Der Handel des Dólar Blue ist zwar offiziell illegal, wird aber auf breiter Front akzeptiert. Die Realität hat die Legalität längst überholt. Durch die Bank melden argentinische Medien dessen täglichen Wechselkurs zum Dollar, als würde ihn die Zentralbank anbieten. Es gibt auch einen Euro Blue. Seit Fernández Amtsantritt im Dezember 2019 hat sich der Wert des Dólar Blue versechsfacht. Trotz allem hat seine Regierung seither keine nominal größeren Geldscheine ausgeben lassen, sondern stattdessen immer größere Mengen nachgedruckt.
Notlager für Scheinewahn
Weil die eigenen Kapazitäten für den Druck nicht ausreichen, vergab die argentinische Zentralbank in Brasilien, Spanien, Frankreich, China und sogar Malta ihre Druckaufträge. Im März waren in Argentinien fast 10 Milliarden Scheine im Umlauf, so viele wie noch nie. Mehr Scheine bedeutet mehr Platz, der einigen argentinischen Banken inzwischen fehlt. Die Tresorräume quellen über vor Geld, die Banken wissen nicht, wohin damit. Manche nutzen dürftig gesicherte Notlager.
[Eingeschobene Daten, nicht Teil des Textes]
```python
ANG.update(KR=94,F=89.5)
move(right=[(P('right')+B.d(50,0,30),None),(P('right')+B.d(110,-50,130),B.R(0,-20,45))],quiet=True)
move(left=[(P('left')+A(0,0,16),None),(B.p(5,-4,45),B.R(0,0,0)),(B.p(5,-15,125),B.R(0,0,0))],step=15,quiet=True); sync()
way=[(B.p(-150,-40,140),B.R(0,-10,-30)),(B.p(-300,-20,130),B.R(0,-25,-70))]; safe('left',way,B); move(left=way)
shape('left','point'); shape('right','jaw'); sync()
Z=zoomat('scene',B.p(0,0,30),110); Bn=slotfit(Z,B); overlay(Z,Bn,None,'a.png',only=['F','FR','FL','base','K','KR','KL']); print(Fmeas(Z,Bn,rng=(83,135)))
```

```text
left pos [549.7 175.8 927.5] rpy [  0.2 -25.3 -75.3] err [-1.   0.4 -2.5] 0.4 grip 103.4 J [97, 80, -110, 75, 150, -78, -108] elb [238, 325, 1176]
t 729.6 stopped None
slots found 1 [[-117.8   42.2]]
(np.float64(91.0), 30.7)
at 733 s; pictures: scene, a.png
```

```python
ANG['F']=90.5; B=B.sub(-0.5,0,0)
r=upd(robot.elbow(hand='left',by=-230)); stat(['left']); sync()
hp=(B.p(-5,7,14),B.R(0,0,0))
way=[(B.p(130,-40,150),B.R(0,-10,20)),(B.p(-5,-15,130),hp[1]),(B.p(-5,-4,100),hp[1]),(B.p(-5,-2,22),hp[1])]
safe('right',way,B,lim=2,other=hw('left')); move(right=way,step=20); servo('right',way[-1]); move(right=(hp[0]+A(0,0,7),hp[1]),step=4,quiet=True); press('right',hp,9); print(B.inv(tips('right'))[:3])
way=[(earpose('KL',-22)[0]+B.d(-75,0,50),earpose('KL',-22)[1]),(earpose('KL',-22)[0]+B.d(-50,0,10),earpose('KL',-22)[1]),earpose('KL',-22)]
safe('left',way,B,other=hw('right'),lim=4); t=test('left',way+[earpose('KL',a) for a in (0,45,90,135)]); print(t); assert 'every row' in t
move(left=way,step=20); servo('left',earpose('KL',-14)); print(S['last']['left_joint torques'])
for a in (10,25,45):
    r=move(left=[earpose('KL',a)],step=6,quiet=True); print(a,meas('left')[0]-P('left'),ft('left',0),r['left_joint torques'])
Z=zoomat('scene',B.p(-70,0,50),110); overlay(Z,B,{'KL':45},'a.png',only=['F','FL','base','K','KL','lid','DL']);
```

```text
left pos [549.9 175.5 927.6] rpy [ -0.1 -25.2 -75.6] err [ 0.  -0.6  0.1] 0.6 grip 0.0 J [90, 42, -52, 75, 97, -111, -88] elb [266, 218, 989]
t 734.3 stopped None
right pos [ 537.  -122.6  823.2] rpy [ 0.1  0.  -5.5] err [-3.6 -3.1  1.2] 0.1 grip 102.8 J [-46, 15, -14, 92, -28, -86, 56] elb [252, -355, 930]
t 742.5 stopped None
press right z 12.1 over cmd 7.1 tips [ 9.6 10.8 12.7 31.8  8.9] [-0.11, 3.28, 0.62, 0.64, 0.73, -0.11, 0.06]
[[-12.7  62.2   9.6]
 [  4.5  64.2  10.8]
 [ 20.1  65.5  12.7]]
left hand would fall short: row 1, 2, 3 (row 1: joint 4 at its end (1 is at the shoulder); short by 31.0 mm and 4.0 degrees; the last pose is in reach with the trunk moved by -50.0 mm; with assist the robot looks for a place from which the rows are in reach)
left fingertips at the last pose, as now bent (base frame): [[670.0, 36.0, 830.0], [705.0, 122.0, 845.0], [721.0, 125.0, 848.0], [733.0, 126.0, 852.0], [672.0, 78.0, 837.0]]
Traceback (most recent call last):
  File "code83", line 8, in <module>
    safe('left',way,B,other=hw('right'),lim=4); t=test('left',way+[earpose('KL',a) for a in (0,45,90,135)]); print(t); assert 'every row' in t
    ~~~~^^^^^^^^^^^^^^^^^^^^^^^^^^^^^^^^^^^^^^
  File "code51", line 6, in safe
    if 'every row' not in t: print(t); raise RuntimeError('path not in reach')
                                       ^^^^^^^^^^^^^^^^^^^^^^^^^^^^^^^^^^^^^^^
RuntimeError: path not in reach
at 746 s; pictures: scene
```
Zuletzt beschwerten sich die beiden größten Bankenverbände bei der Zentralbank: "Die problematische Situation wird immer kritischer und bereitet Schwierigkeiten in Logistik, baulichen Kapazitäten und hohem finanziellen Aufwand", schrieben sie in einem Brief. Die Regierung kündigte an, einen 2000-Peso-Schein einführen zu wollen. Die Opposition forderte weitere, mit Nominalwert von 5000 Peso sowie 10.000 Peso und ätzte, die peronistische Regierung weigere sich nur, weil sie ihr Versagen nicht anerkennen wolle.
Ganz praktische Folgen erleben die Argentinier in ihrem Alltag. Ein Geldautomat fasst üblicherweise nur 8000 Scheine und hat niedrige tägliche Abhebegrenzen. Dem Scheinewahn wirken viele mit praktischen Lösungen entgegen und bezahlen so oft wie möglich mit elektronischen Services und Bankkarte. Doch ein großer Teil der argentinischen Wirtschaft bewegt sich im Schwarzmarkt oder Graubereich, ein Drittel der Arbeitnehmer arbeiten schwarz. Und dafür braucht es Bargeld.